AGR’s Reservoir Management team combines nodal analysis with thermal fracturing models to develop a perforation strategy for injecting CO2 into a saline aquifer.
Delivering the technical analysis crucial to CCS projects
Finding the right perforation method for injecting liquid CO2 into a saline aquifer was considered critical to avoiding the high risks present in a carbon capture and storage (CCS) project AGR worked on.
Key to the long term integrity of the site
AGR was engaged to play a key role in the field development plan and subsequent front end engineering and design phase for a major CCS project.
Our remit was to carry out the analysis and evaluation needed to provide a perforation strategy for the injection of liquid CO2 into a saline aquifer.
The project carried a number of risk factors. Because of the length of the offshore pipeline, the temperature of the CO2 would be (at worst case) seabed temperature in winter.
Injection of the cold (5 °C) liquid CO2 into a hot (57 °C) aquifer formation has the potential to result in thermal fracturing, which in turn can result in instability for the inflow. And if the fracture should extend vertically, the result would be loss of well integrity for long term storage of CO2.
The objectives for AGR were to provide recommendations for a perforation strategy that would:
- Ensure well integrity
- Ensure fracture growth remained within the reservoir
- Allow injection of the required volume of CO2
- Allow re-perforating or additional perforating to take place in future
A thorough analysis of all factors
Nodal analysis provided the potential injection volume for a non-fractured scenario.

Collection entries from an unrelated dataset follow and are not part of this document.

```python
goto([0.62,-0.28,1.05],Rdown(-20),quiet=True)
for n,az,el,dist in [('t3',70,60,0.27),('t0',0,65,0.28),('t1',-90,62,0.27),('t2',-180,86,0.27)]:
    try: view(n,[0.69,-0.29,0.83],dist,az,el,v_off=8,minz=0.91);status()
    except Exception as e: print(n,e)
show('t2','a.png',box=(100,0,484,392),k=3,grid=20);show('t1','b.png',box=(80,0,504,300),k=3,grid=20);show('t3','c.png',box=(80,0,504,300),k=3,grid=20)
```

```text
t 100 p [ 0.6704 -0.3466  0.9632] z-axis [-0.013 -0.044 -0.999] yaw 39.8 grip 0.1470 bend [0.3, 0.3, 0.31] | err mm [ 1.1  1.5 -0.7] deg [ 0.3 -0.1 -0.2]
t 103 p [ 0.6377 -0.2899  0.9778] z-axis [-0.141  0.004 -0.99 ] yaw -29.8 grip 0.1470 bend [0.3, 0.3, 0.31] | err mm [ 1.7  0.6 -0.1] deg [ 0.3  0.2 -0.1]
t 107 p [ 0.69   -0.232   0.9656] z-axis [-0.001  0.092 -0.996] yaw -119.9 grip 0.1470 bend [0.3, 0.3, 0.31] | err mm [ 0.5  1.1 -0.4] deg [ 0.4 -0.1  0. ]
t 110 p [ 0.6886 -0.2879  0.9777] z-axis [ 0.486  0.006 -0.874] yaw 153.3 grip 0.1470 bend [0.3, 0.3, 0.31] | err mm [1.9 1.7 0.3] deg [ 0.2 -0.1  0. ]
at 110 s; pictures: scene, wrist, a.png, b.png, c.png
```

Sensitivity factors were run against the perforation interval for each of the six zones identified within the reservoir to ascertain the minimum length of perforated intervals required, assuming a matrix injection method.
A fracture model assessed the impact of the injection of the cold CO2 into the hot formation, including thermoelastic and poroelastic effects.
The results indicated that the predominant change in the effective stress was due to thermal influences, which resulted in fracturing of the near wellbore.
Perforation intervals were then defined, based on minimising the thermal fracturing and ensuring that injectivity could be achieved predominantly through the matrix. This maximised integrity and minimised flow instability.